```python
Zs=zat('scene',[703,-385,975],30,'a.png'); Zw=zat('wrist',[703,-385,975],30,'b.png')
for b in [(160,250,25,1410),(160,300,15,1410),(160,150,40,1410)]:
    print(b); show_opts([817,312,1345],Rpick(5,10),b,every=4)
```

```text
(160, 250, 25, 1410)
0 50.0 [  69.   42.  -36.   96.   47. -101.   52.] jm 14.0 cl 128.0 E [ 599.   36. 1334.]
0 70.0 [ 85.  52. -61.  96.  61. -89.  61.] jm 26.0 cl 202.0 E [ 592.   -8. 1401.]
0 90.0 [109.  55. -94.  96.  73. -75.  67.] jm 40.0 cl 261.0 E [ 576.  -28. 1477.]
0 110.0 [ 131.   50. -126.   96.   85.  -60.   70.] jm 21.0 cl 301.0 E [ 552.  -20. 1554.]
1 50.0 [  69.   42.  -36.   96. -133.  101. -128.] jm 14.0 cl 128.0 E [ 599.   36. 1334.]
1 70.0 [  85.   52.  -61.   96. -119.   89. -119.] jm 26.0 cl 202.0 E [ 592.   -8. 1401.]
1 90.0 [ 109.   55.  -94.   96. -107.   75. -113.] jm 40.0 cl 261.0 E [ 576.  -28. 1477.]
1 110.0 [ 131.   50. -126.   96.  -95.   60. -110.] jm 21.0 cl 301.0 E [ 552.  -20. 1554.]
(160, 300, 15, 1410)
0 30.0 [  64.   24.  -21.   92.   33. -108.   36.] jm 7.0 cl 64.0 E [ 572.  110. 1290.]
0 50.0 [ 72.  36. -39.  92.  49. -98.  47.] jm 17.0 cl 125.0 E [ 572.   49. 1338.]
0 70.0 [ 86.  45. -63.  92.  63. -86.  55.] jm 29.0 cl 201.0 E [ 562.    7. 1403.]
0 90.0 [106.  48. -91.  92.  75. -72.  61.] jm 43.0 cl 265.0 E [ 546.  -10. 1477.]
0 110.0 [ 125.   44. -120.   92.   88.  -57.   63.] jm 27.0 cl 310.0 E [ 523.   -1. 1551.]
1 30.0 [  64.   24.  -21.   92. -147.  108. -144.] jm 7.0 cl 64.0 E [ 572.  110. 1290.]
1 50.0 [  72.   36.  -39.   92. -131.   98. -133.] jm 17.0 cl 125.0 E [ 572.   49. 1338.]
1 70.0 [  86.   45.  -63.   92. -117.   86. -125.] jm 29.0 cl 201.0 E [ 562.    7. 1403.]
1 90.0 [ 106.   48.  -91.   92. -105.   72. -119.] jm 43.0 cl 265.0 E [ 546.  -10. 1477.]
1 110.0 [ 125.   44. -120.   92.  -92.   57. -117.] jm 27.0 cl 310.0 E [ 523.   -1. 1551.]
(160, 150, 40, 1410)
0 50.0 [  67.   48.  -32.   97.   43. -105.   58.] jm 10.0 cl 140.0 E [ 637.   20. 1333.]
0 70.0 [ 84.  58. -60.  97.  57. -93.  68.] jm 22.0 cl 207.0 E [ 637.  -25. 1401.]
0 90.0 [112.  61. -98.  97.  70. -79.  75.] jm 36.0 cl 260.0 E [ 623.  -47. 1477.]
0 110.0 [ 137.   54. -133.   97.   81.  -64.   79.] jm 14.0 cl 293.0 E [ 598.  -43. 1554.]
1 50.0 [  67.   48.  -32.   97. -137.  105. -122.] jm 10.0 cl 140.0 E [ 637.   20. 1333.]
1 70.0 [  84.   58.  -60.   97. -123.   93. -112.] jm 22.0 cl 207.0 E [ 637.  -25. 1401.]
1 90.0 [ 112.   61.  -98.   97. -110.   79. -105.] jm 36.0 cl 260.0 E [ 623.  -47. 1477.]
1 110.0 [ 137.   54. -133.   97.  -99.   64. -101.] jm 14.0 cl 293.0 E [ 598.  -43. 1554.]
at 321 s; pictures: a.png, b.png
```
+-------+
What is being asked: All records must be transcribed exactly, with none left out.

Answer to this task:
```python
Zs=zat('scene',[703,-385,975],30,'a.png'); Zw=zat('wrist',[703,-385,975],30,'b.png')
for b in [(160,250,25,1410),(160,300,15,1410),(160,150,40,1410)]:
    print(b); show_opts([817,312,1345],Rpick(5,10),b,every=4)
```

```text
(160, 250, 25, 1410)
0 50.0 [  69.   42.  -36.   96.   47. -101.   52.] jm 14.0 cl 128.0 E [ 599.   36. 1334.]
0 70.0 [ 85.  52. -61.  96.  61. -89.  61.] jm 26.0 cl 202.0 E [ 592.   -8. 1401.]
0 90.0 [109.  55. -94.  96.  73. -75.  67.] jm 40.0 cl 261.0 E [ 576.  -28. 1477.]
0 110.0 [ 131.   50. -126.   96.   85.  -60.   70.] jm 21.0 cl 301.0 E [ 552.  -20. 1554.]
1 50.0 [  69.   42.  -36.   96. -133.  101. -128.] jm 14.0 cl 128.0 E [ 599.   36. 1334.]
1 70.0 [  85.   52.  -61.   96. -119.   89. -119.] jm 26.0 cl 202.0 E [ 592.   -8. 1401.]
1 90.0 [ 109.   55.  -94.   96. -107.   75. -113.] jm 40.0 cl 261.0 E [ 576.  -28. 1477.]
1 110.0 [ 131.   50. -126.   96.  -95.   60. -110.] jm 21.0 cl 301.0 E [ 552.  -20. 1554.]
(160, 300, 15, 1410)
0 30.0 [  64.   24.  -21.   92.   33. -108.   36.] jm 7.0 cl 64.0 E [ 572.  110. 1290.]
0 50.0 [ 72.  36. -39.  92.  49. -98.  47.] jm 17.0 cl 125.0 E [ 572.   49. 1338.]
0 70.0 [ 86.  45. -63.  92.  63. -86.  55.] jm 29.0 cl 201.0 E [ 562.    7. 1403.]
0 90.0 [106.  48. -91.  92.  75. -72.  61.] jm 43.0 cl 265.0 E [ 546.  -10. 1477.]
0 110.0 [ 125.   44. -120.   92.   88.  -57.   63.] jm 27.0 cl 310.0 E [ 523.   -1. 1551.]
1 30.0 [  64.   24.  -21.   92. -147.  108. -144.] jm 7.0 cl 64.0 E [ 572.  110. 1290.]
1 50.0 [  72.   36.  -39.   92. -131.   98. -133.] jm 17.0 cl 125.0 E [ 572.   49. 1338.]
1 70.0 [  86.   45.  -63.   92. -117.   86. -125.] jm 29.0 cl 201.0 E [ 562.    7. 1403.]
1 90.0 [ 106.   48.  -91.   92. -105.   72. -119.] jm 43.0 cl 265.0 E [ 546.  -10. 1477.]
1 110.0 [ 125.   44. -120.   92.  -92.   57. -117.] jm 27.0 cl 310.0 E [ 523.   -1. 1551.]
(160, 150, 40, 1410)
0 50.0 [  67.   48.  -32.   97.   43. -105.   58.] jm 10.0 cl 140.0 E [ 637.   20. 1333.]
0 70.0 [ 84.  58. -60.  97.  57. -93.  68.] jm 22.0 cl 207.0 E [ 637.  -25. 1401.]
0 90.0 [112.  61. -98.  97.  70. -79.  75.] jm 36.0 cl 260.0 E [ 623.  -47. 1477.]
0 110.0 [ 137.   54. -133.   97.   81.  -64.   79.] jm 14.0 cl 293.0 E [ 598.  -43. 1554.]
1 50.0 [  67.   48.  -32.   97. -137.  105. -122.] jm 10.0 cl 140.0 E [ 637.   20. 1333.]
1 70.0 [  84.   58.  -60.   97. -123.   93. -112.] jm 22.0 cl 207.0 E [ 637.  -25. 1401.]
1 90.0 [ 112.   61.  -98.   97. -110.   79. -105.] jm 36.0 cl 260.0 E [ 623.  -47. 1477.]
1 110.0 [ 137.   54. -133.   97.  -99.   64. -101.] jm 14.0 cl 293.0 E [ 598.  -43. 1554.]
at 321 s; pictures: a.png, b.png
```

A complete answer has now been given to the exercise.